From: Tim Moore <fctmoore@hkusua.hku.hk>
Date: Mon, 29 Jan 2001 16:31:22 +0800
Message-ID: <3A752A53.618BAD47@hkusua.hku.hk>
To: www-i18n-comments@w3.org
CC: fctmoore@hkusua.hku.hk
Dear Colleagues,

   I read with interest the Working Draft on Character Model.  I have
one misgiving to do with "bidirectional text".  Clearly,
bidirectionality occurs and must be appropriately handled (most
obviously when scripts with different directionality are mixed).
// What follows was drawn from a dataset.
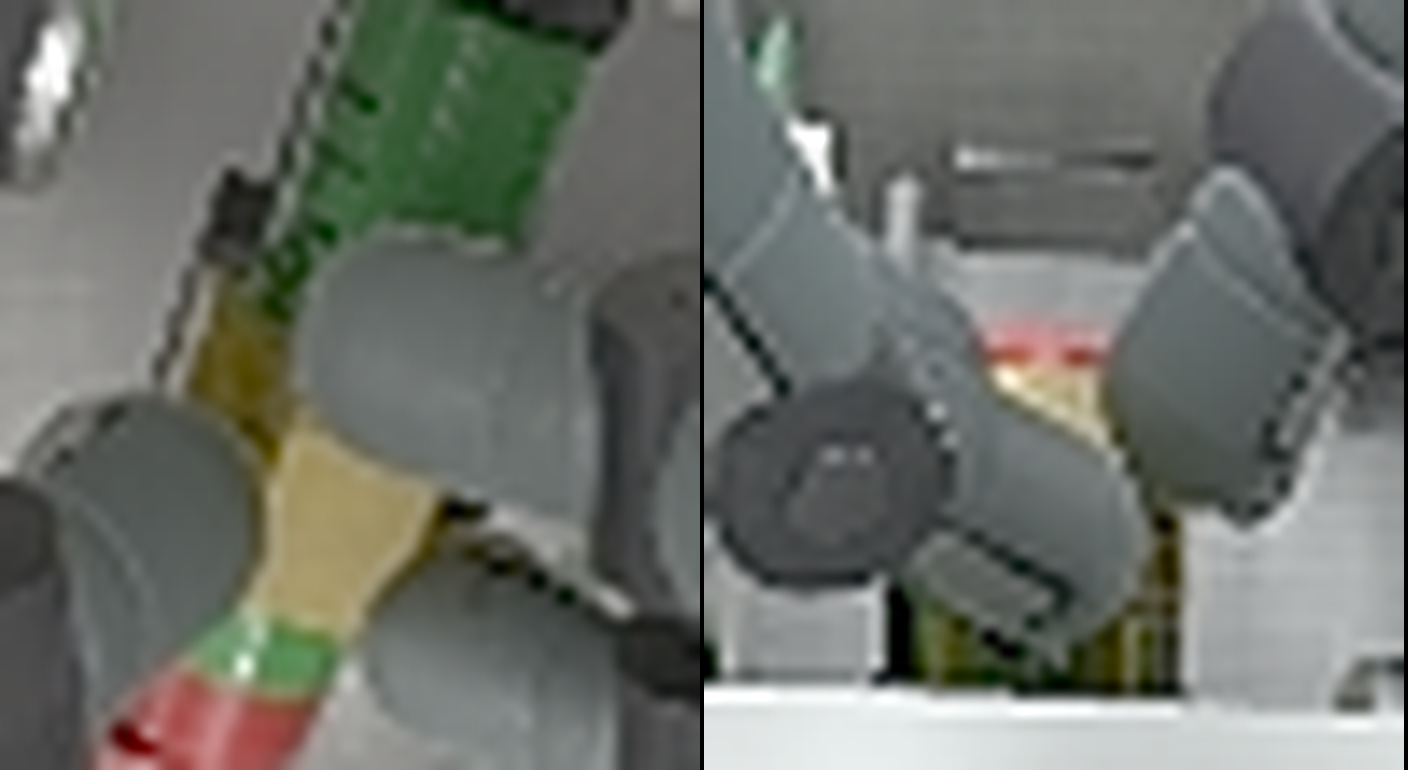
   My misgiving is more specific (and rather pedantic).  It concerns the
commonly made claim (repeated in Appendix A example A.6) that, in Arabic
script, letters are written right-to-left, while digits are written
left-to-right.  This is a dubious claim, since there is not a clear
basis to determine the "directionality" of digits in a decimal number.
   For instance, consider "62".  Conventionally, in European languages,
this is of course spoken from left to right (and the most significant
digit comes first).  But even in European languages, correspondances are
not always so straightforward, so that "72" in French becomes "sixty
twelve" [soixante douze] when spoken, and in English, "70" can be read
"three score and ten".  It is true that in Arabic the most significant
digit is also placed to the left, but this is a mere convention, so that
it does not follow that the number is "written from left-to-right".
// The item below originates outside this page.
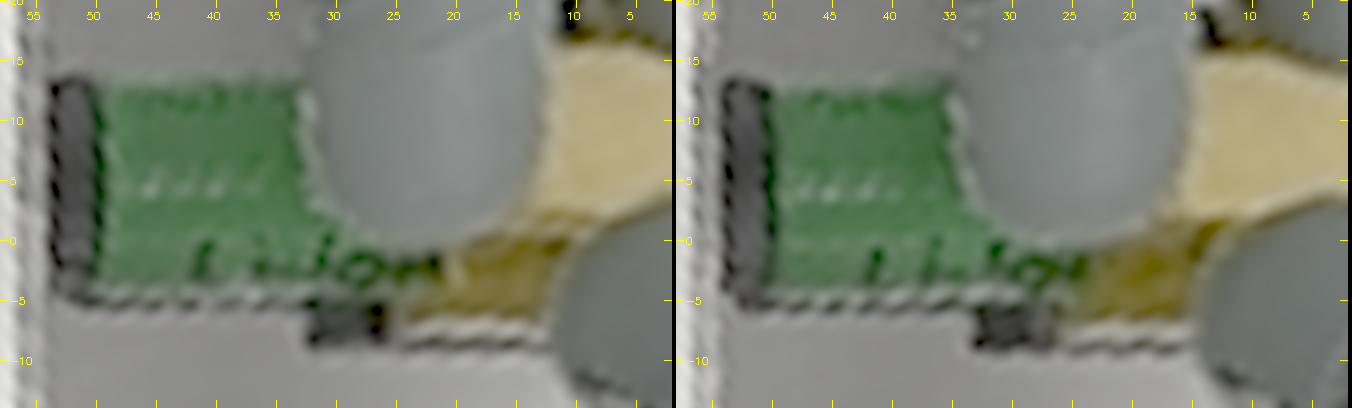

Indeed an Arabic speaker saying the number will in fact utter the
equivalent of "two and sixty" (ithnein wa sittin).
   I take it that the directionality of text can be adequately defined,
but it seems to me that this does not apply straightforwardly to
numerical notations (consider what might be viewed as mixed
directionality, from a logical point of view, in a Roman numeral such as
MCMXLIV, where M maps to one thousand, CM maps to nine hundred [one
hundred short of a thousand], XL maps to forty [ten short of fifty] and
IV maps to 4 [one short of five].  Compare also the order of addresses:
in some conventions you start with the most particular, and end with the
most general, as in English; in Chinese, by contrast, you start with the
most general, and end with the name of the addressee.  Consider also the
case of Polish notation and reverse Polish notation for logical or
arithmetic operations, where the first starts, on the left, with the
least significant symbol and the second starts with the most
significant.  A final case: what is the "logical order" of the numbers
in a digitally represented date?  Is it day-month-year [European, the
first being the the most specific], year-month-day [Chinese, the first
being the most general], or month-day-year [USA, mixed]?)
   It appears to me that in the specific case the notion of the "logical
location" of a digit is not well-defined, and could be justified only by
just stipulating that any decimal notion must place the most significant
digit to the left of the string of digits etc., and that the most
significant digit must be treated as logically "first".  Nothing wrong
with that, I guess, provided that it is explicitly recognized as a mere
stipulation, and is not imposed by any general considerations of logic
or language and may or may not provide a nice fit with particular
languages (as written or spoken).
   (Maybe the real key is the Arabic input methods for numerals which
have been selected for computer keyboards.  The few I have seen do
indeed employ bidirectionality and require inputting, say, 231, in the
order 2 then 3 then 1, which may have seemed or been more convenient for
native speakers, but could not be done on a typewriter.)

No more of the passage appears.